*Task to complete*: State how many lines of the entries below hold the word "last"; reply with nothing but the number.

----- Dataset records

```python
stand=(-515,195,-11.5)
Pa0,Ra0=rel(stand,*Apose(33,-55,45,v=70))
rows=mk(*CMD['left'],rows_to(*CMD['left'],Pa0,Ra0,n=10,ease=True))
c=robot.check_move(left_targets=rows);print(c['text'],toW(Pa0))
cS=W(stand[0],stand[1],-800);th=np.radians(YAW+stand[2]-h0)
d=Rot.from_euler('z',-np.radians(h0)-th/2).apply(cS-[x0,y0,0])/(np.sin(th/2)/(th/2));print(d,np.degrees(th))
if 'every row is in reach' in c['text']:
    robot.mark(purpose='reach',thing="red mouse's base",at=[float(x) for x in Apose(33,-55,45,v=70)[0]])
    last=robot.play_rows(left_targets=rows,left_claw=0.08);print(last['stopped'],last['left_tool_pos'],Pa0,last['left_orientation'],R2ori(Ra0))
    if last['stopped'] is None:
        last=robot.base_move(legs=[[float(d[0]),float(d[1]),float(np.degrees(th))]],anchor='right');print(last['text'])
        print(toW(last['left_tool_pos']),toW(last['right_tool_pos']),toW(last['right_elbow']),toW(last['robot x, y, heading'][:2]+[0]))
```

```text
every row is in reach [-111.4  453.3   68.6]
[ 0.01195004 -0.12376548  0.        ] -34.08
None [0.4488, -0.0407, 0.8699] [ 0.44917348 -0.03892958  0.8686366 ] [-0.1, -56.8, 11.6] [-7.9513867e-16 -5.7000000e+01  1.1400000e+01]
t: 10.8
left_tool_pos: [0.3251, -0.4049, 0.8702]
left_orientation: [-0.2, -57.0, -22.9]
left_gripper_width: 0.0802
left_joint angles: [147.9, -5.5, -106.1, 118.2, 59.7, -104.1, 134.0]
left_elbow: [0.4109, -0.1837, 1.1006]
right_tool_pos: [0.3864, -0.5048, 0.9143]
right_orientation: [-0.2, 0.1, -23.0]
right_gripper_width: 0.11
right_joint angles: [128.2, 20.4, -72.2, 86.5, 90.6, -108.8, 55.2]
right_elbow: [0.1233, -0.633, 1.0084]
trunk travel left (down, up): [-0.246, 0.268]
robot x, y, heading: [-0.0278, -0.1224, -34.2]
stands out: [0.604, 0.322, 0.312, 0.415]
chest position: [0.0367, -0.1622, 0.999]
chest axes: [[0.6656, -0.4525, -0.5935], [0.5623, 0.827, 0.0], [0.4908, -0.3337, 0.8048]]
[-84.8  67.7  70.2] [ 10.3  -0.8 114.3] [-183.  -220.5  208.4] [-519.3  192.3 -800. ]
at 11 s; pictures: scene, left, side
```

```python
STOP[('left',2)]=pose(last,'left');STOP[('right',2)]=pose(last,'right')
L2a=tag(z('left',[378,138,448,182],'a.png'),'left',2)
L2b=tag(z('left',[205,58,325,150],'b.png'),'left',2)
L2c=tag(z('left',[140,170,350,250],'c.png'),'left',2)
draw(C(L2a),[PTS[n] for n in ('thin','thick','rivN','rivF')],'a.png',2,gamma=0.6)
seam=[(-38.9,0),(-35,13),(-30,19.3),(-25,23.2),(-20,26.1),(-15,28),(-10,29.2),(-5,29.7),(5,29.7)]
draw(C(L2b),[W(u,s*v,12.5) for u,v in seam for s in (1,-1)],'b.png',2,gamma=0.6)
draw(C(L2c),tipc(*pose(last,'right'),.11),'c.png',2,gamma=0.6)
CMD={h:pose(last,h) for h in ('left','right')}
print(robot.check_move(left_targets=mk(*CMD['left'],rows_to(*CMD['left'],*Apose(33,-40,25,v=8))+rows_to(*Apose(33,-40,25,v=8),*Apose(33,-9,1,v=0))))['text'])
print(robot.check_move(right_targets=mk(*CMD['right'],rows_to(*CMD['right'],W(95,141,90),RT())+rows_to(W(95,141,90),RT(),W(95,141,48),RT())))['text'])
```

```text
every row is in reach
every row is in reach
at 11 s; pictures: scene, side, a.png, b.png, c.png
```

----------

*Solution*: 7